The 550-megawatt natural gas power plant that Texas-based Panda Powers Fund is proposing for the old Century Brass plant in New Milford is one of the latter.

The proposal comes as big natural gas power plants, and the pipelines that were supposed to carry gas to them, have come under increased scrutiny. People who used to be reluctantly in favor of them are increasingly skeptical about the whole enterprise.

They acknowledge natural gas burns cleaner than coal or oil. It’s cheaper. But given companies mine that gas — the messy, methane-leaking process known as fracking — they’re deciding the pollution may not be worth the price.

“I was a big fan of natural gas two or three years ago,” said Connecticut-based energy consultant Joel Gordes. “Not so much now.”

Environmental groups — including the Connecticut Fund for the Environment and the Sierra Club — are doing a sort of watchful waiting on the New Milford project.

“Right now, we’d like a little more information about it,” said Margaret Miner, executive director of the Rivers Alliance of Connecticut. “But it does raise red flags. We are concerned.”

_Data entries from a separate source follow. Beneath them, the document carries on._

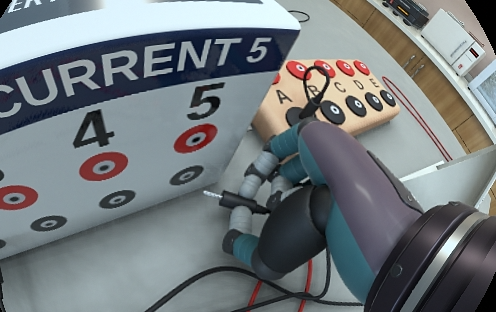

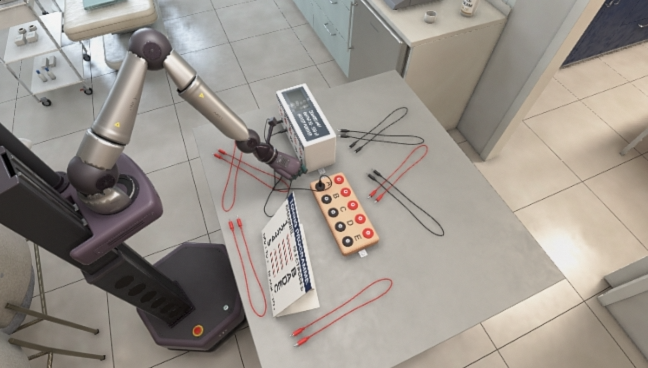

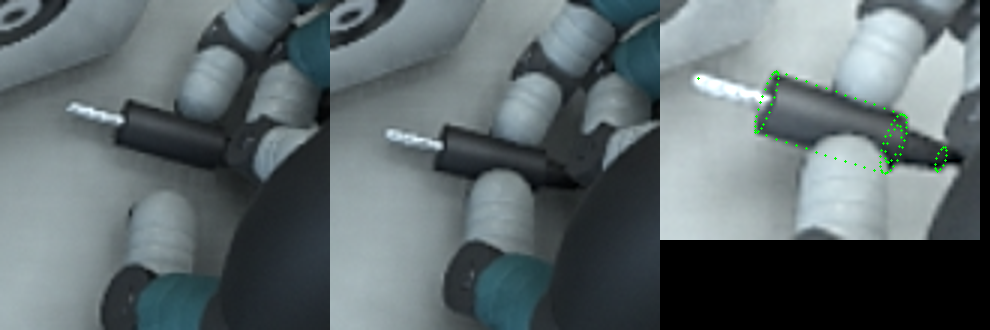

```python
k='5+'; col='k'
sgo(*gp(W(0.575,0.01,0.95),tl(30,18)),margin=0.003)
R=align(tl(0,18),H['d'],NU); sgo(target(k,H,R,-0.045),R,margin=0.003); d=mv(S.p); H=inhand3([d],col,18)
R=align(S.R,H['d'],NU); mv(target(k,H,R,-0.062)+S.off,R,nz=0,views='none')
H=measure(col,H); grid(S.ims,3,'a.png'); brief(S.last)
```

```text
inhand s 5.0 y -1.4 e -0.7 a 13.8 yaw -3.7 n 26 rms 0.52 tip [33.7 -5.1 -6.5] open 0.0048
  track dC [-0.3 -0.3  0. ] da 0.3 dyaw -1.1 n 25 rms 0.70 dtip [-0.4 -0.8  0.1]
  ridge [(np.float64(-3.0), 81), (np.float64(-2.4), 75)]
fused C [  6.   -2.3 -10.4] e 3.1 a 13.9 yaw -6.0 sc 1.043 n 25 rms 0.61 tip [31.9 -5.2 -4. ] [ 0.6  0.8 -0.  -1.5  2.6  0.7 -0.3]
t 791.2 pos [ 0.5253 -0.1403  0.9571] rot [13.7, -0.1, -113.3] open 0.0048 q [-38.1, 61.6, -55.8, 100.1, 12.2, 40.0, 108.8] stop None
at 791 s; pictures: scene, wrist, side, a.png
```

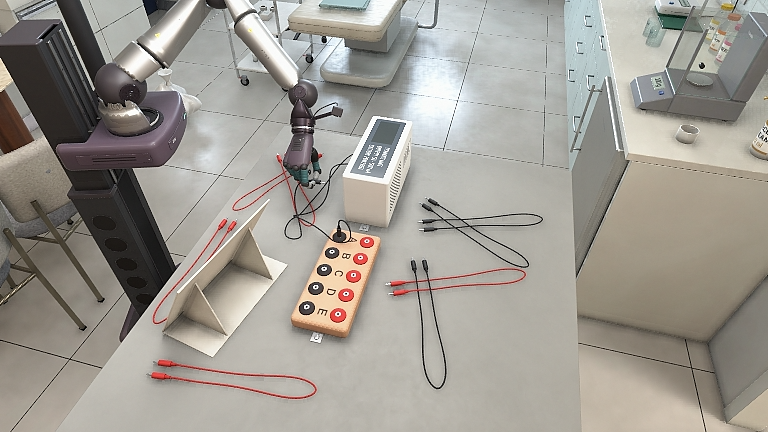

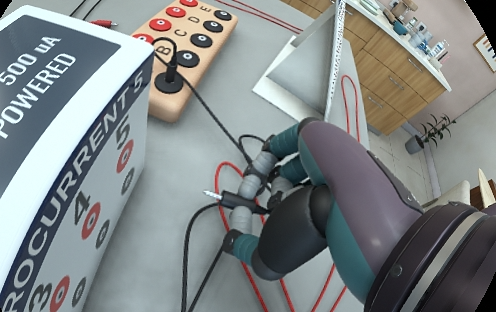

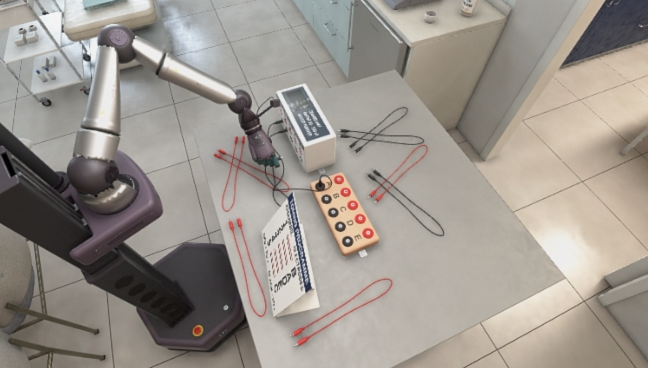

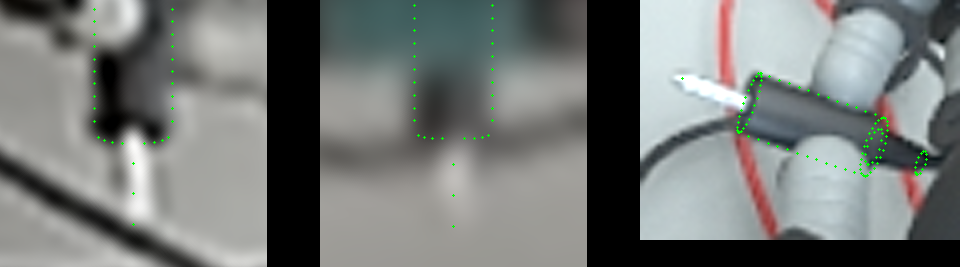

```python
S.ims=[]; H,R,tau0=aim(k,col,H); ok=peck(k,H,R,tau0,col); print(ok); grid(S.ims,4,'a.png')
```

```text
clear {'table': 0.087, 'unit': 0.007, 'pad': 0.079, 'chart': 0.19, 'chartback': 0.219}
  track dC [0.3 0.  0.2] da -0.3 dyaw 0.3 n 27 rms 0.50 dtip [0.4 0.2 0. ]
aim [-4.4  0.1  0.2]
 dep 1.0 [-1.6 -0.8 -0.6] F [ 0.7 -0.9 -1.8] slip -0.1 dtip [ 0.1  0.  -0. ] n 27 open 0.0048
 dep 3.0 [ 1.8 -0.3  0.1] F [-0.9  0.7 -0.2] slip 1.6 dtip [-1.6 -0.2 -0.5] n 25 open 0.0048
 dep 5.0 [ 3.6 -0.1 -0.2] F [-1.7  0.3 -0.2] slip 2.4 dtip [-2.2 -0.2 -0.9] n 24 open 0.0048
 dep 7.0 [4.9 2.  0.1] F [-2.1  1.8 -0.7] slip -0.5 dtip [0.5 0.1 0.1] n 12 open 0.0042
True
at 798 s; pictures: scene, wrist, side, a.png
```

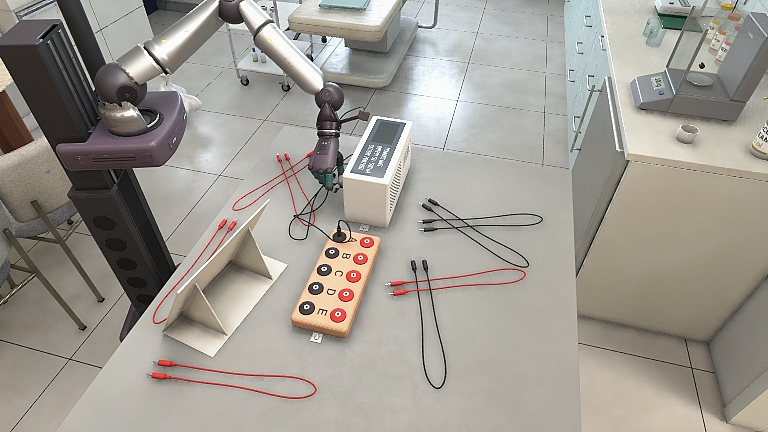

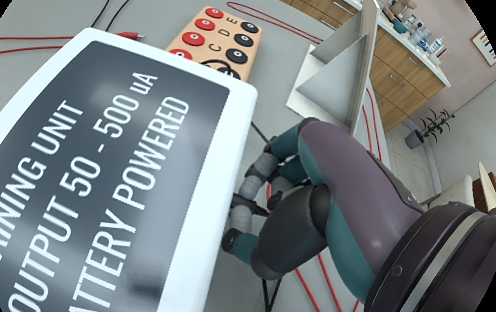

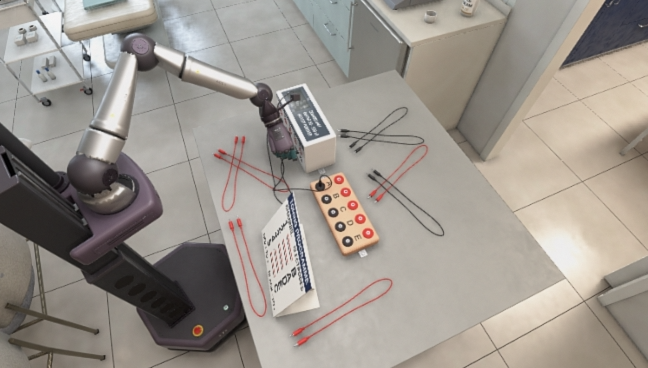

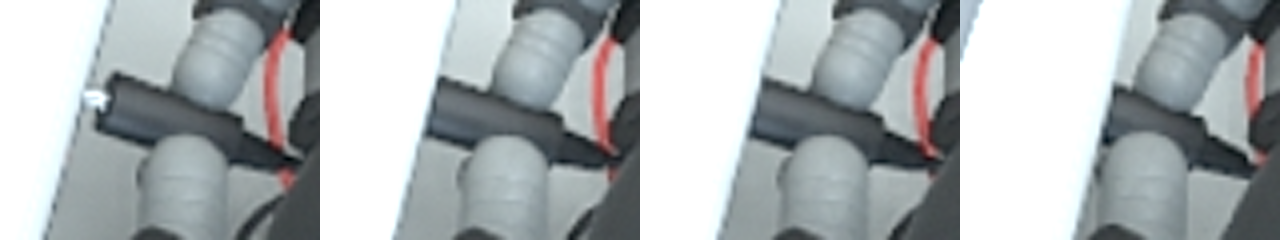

The New Milford project comes at a time when grand plans to increase the amount of natural gas coming into New England have stalled.

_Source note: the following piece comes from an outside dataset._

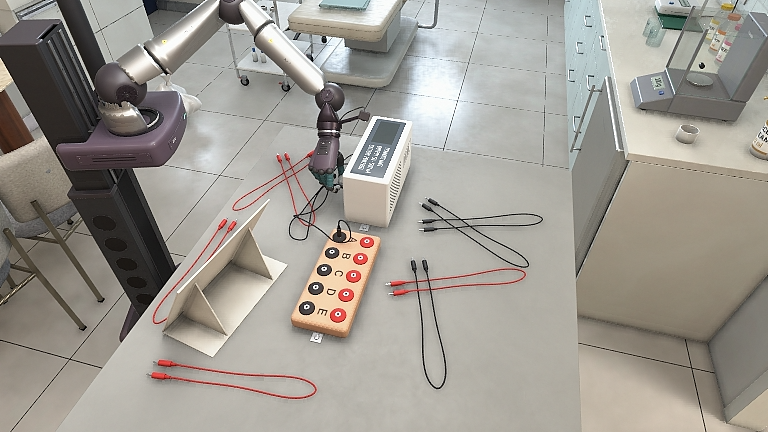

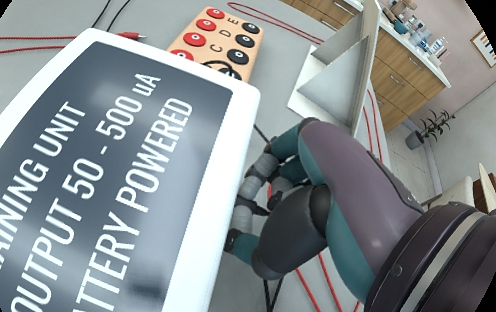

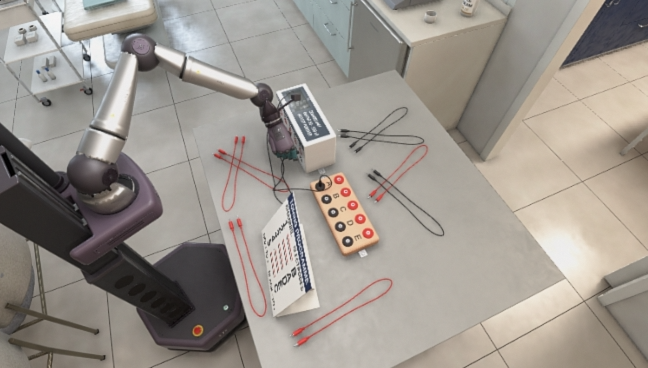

Kinder Morgan, a Houston-based petroleum company, dropped its plans to build a new pipeline to the region in May.

And last month, the Connecticut Department of Energy and Environmental Protection dropped out of its participation in the Access Northeast project, which would have greatly expanded the capacity of the Algonquin pipeline in the region.

DEEP spokesman Dennis Schain said the DEEP stepped away from Access Northeast when a Massachusetts court said electric bill ratepayers in that state could not be forced to pay the cost of building the pipeline through higher bills.

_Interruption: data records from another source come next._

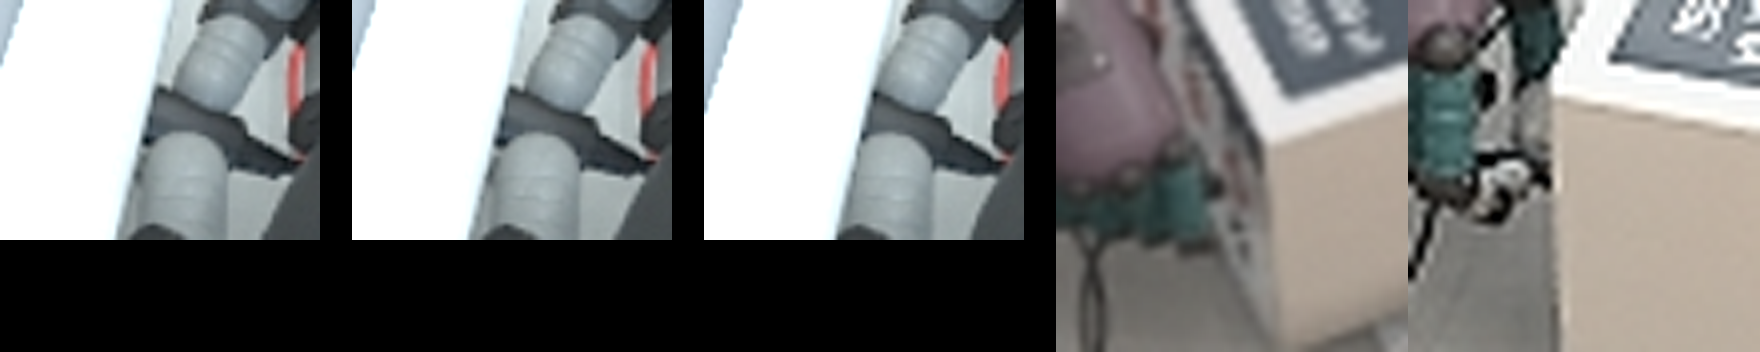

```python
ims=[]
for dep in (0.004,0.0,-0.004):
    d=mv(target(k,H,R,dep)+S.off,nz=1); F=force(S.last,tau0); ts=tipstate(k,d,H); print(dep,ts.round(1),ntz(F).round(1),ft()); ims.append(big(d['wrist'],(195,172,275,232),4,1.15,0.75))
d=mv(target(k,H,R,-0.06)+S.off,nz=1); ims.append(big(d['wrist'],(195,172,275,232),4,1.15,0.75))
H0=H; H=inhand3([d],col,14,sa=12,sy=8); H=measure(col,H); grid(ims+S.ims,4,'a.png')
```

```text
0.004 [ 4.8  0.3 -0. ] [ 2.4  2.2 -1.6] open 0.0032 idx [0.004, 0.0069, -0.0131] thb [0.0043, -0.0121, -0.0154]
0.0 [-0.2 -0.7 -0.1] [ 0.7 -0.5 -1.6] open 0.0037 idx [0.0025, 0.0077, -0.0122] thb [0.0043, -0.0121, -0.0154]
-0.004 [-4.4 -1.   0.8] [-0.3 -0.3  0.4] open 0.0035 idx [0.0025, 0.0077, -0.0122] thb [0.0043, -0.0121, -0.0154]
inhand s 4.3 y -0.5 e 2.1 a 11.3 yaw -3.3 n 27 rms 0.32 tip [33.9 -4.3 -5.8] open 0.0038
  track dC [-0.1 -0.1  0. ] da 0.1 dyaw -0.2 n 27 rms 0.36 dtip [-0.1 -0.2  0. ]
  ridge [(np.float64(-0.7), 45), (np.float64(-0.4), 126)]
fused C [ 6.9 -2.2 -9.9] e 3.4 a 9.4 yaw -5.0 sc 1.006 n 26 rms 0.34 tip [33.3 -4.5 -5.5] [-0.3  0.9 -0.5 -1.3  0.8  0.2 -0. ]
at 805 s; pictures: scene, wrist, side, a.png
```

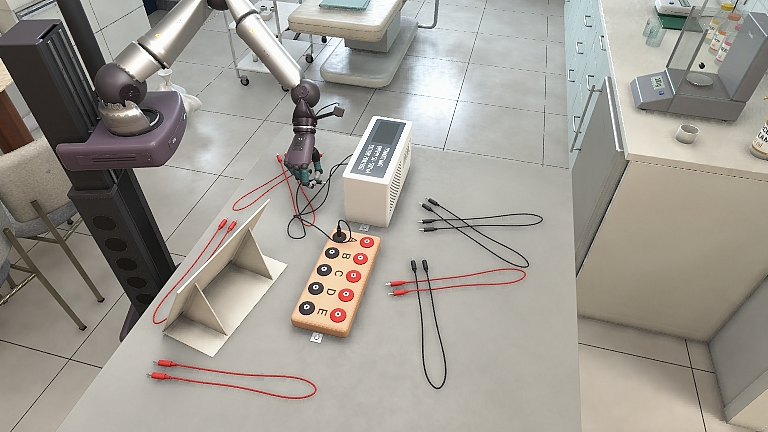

Schain said that decision shifted too much of the cost of the project onto Connecticut ratepayers.

“So we’re saying ‘Let’s back off that,’” Schain said.

However, the problem of how to provide enough energy for New England remains.

Because natural gas is cheap, clean-burning and plentiful, it now is the fuel source that’s generating most of the power in the region. The older, more polluting oil or coal plants are going off-line.

Schain said the problem comes in the peak cold days of winter, when natural gas flows into homes to keep them warm. When that happens, there’s not always enough natural gas to spin the generators at power plants.

Some of those plants can switch over and go back to burning oil, Schain said. ISO New England, which manages the power grid for the region, can also buy electricity from outside the region and use it here.

Which is why the New England states decided to work cooperatively to bring more natural gas to the region. Absent the new pipelines, it’s not clear where those collective plans are going.

Connecticut is bringing more energy into the state — though renewable energy. It recently announced it will join with Massachusetts and Rhode Island to buy energy from nine solar and wind projects that will collectively produce more than 400 megawatts of power.

“Connecticut is a big purchaser of renewable energy and increasingly so,” said Greg Cunningham, director of clean energy and climate change programs for the Conservation Law Foundation in Boston, which, like other environmental groups, is aware of the New Milford project.

Cunningham and Joel Gordes said the not-far-off game-changer will be when some company develops batteries to store energy produced by the sun and the wind, then feed that energy back into the grid. The arguments made against solar and wind energy — their inconstant nature — will go away.

Now, remember the homeowners who want natural gas? About 30 percent of homes in the state use natural gas, compared to about 50 percent in the rest of the Northeast.

Spectra Energy is now expanding sections of the existing Algonquin pipeline in the state, and building more powerful compressors along the line, in hopes of supplying them.

And Cunningham said the Conservation Law Foundation — which does not favor pipelines or big power plants — is OK with that.”

“It’s smaller and more incremental,” he said. “The reasons make sense.”